Reserve Bank of India is to frame certain rules that will make the compensation norms of Bank CEOs tighter. The measures being planned will ensure that the senior executives of the banks do not try to dodge regulators and also bring down the volume of non-performing assets.
While the RBI has always had the right to clear the remunerations of bank CEOs and also ‘claw back’ a part of it in case of lapses, a formal and specific framework will provide the board with clear guidelines for approval of CEOs’ remuneration packages.
Henceforth, with the compensation package policy in place, the scope for interpretation will be reduced with regard to remuneration. The bank CEOs will also end up paying a significant sum in the form of claw back of stock options and bonuses in case they fail to comply with the regulatory norms. The provision of ‘claw back’ allows the banks to take back money which has already been paid to the CEOs.
From now on, the remuneration of banks CEOs will be linked to the balance sheet size of a bank, loan delinquency, profits, governance record and other such parameters. The boards of directors of banks will now have to follow a template when it comes to lending approval to matters such as salary increments, performance bonus and stock options to CEOs.

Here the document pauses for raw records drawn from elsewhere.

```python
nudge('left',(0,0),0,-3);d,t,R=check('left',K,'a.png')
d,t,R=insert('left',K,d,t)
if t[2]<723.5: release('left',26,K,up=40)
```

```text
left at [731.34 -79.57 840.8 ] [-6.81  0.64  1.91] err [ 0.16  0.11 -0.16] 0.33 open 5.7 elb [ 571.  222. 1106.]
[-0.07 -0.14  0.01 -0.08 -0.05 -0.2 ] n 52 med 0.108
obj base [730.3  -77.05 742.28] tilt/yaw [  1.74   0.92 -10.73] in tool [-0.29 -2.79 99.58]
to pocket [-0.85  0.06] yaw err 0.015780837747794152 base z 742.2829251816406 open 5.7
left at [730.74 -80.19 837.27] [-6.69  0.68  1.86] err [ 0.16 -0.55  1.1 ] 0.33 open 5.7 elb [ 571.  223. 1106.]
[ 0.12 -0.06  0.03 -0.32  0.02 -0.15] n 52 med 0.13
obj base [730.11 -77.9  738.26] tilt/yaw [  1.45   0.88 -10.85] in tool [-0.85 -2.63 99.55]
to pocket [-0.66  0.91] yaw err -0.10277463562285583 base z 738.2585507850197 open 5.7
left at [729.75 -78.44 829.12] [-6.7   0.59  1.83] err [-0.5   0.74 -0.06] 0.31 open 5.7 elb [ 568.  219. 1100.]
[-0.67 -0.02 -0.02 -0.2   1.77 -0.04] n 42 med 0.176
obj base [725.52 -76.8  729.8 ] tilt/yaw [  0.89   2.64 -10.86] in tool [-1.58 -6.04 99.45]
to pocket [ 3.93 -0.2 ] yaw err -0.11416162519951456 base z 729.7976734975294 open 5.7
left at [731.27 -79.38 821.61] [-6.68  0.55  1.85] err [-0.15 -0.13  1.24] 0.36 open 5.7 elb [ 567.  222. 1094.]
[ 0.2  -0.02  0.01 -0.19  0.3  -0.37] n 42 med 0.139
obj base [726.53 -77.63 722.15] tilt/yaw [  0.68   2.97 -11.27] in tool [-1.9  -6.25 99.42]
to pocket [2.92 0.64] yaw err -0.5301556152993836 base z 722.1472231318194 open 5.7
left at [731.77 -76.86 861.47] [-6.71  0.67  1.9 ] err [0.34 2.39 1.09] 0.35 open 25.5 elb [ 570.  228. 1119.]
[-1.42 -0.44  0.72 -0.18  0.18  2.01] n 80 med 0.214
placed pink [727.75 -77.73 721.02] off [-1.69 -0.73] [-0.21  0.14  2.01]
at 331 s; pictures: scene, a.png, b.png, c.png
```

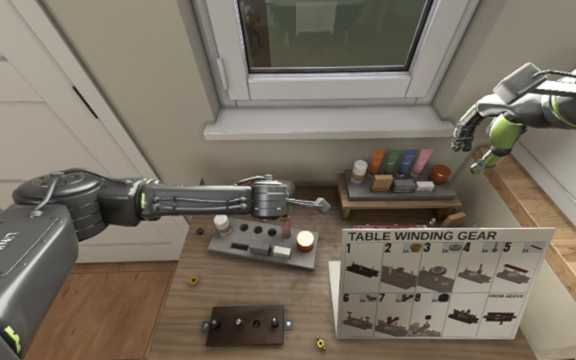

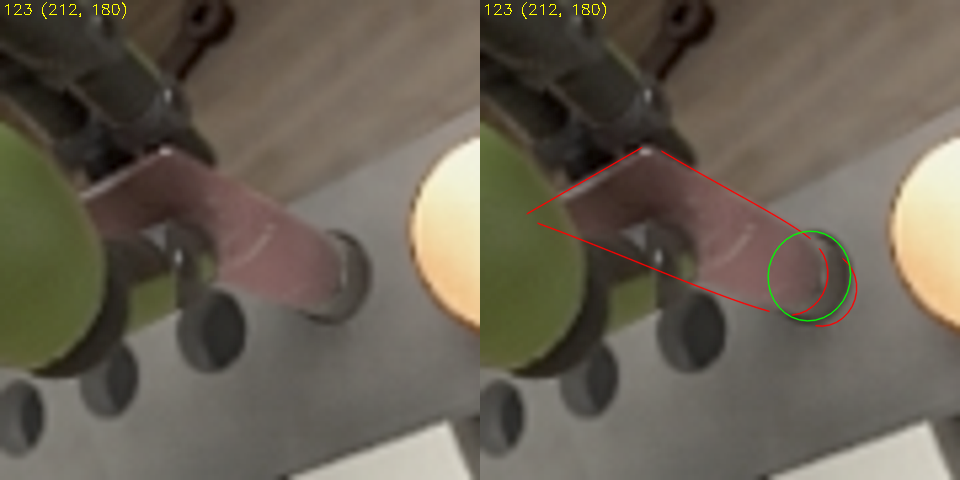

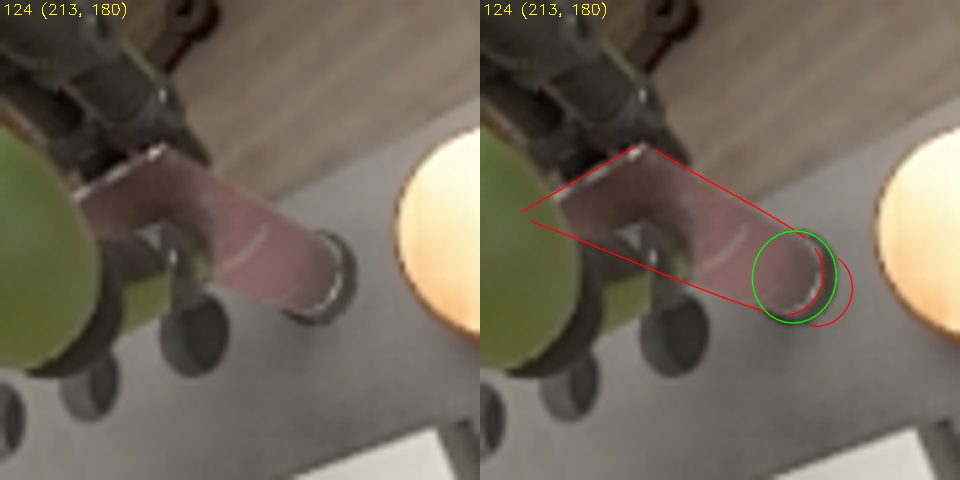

The framework will ensure that CEOs of banks are prevented from indulging in any kind of fraud to show more profitability, or fail to comply with the regulatory norms put forward by RBI, Sebi or IRDAI. The CEOs will not be allowed to quit their posts with attractive bonuses and stock options. The ‘claw back’ provision will allow the banks to take back the benefits, if they are found to have performed below expectations.